Wednesday, April 12, 2023

MIDCAREER EMPLOYEES INCREASINGLY SEEK MORE WORK WITH GREATER MEANING

Nearly every entrepreneur I know says they work longer hours as a small-business owner than they did when they worked for someone else, since the average startup founder's mantra is, "If it is to be, it's up to me."

Nearly every one also admits they worry more about their income than they did when they were employees. After all, have a bad week at your job and you still get paid.

Long days, long nights, long weekends, with potentially little financial reward to show for all that effort, especially early on?

Sounds like the perfect recipe for burnout.

Yet a new study just published by payroll, benefits, and human resources software firm Gusto shows burnout is actually one of the main reasons why mid-career workers (ages 35 to 54) start their own businesses. While nearly half of younger workers (ages 25 to 34) said they were quitting their jobs in hopes of making more money as business owners, 46 percent of mid-career workers said they started their own businesses because they felt burned out by their jobs.

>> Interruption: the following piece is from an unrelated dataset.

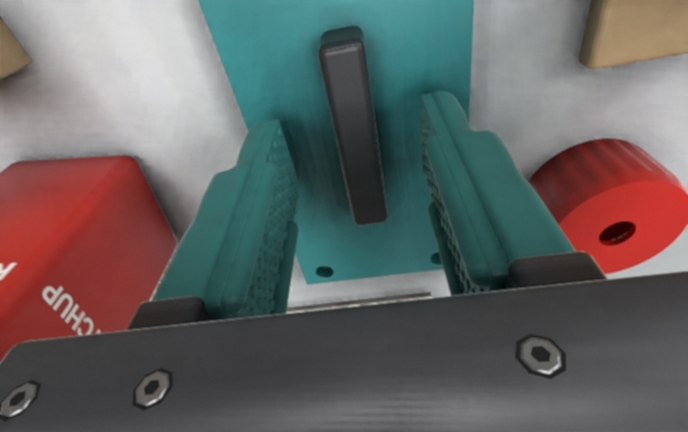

While trading long hours for even longer hours sounds counterintuitive, the difference lies not just in the potential reward but in the sense of purpose and meaning. I averaged 60-plus hour weeks in my last years at a Fortune 500 company and the few years after when I ran a manufacturing plant. I averaged 70- to 80-hour weeks the first five years or so after I started my own business.

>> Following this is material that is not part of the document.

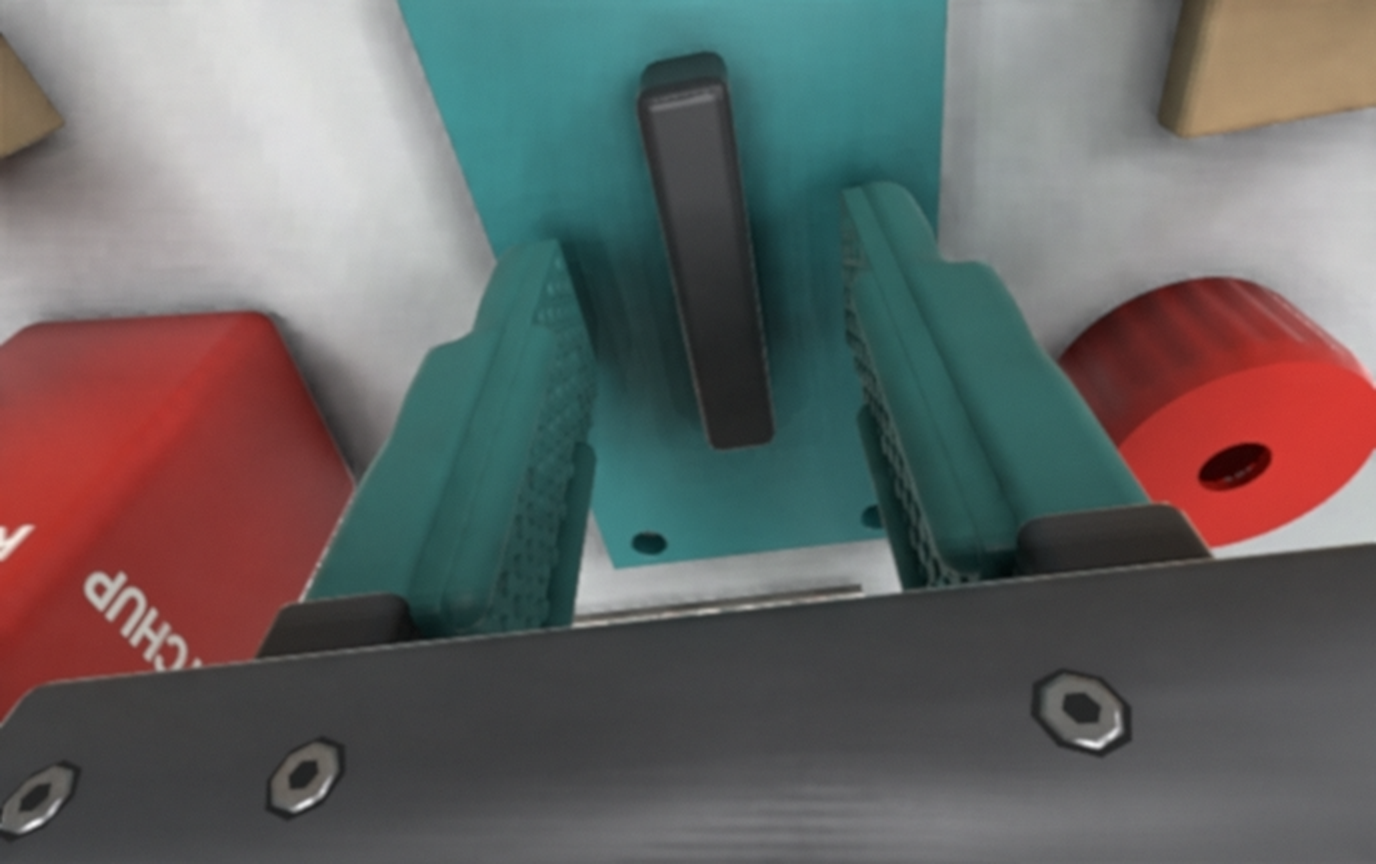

The difference? Ultimately, the nature of employment is a transaction: I do this, you give me that.

Working for someone else, while financially rewarding, still meant I was largely working for someone else's success. Working for myself means working for my own success, in whatever way I choose -- because it is a choice -- to define success, not in the way someone else defines success.

Because when you work for someone else, they get to decide what you do -- and, in large part, aside from the transactional nature of employment, why you do it.

And as for all the hours involved in starting and running your own business? A study published in the Journal of Personality and Social Psychology found that while experiencing a lack of discretionary time every day leads to feeling more stressed and less happy (no surprise there), the researchers found and "internally [replicated] a negative quadratic relationship between discretionary time and subjective well-being," a fancy way of saying that too little free time makes you unhappy, but so can having too much free time.

And so can feeling less purposeful about your free time. Come home from work and the last thing you probably want to think about is work. The researchers found that people feeling happier when they spend a portion of their free time on productive activities, like building and maintaining relationships. Working on a project. Reading. Exercising. Doing things you feel have a purpose, and that over the long term will make your life better.

When you love what you do -- when you feel your work has purpose -- you're much less likely to mind working a few extra hours a week, because those hours feel less like an obligation than a choice. You'll want to send one more email, make one more call, follow up with one more customer... because doing so benefits you by bringing you that much closer to achieving your goals.

Not someone else's.

And you have a lot more control over your financial future. Work for someone else and at any moment you could lose it all, often for reasons outside your control. (Ask the hundreds of thousands of people recently laid off by tech companies.)

The Gusto survey found that 41 percent started a business because they were concerned about their financial stability or wanted to supplement their household income, up from 24 percent the previous year.

Even if you don't lose your job, working for someone else means your upside is always capped. That's why so many younger workers have decided to become entrepreneurs: own your own business and your upside is, while certainly not guaranteed, unlimited.

Why do people start their own business? To chart their own course. To make their own decisions. To learn from their own mistakes and benefit from their own successes. To do work with greater meaning and purpose and reap the potentially greater financial rewards from their time, effort, and dedication.

And to escape the feeling of burnout that often results from giving their all to a transaction instead of a calling.

Which may be the best reason of all to start your own business.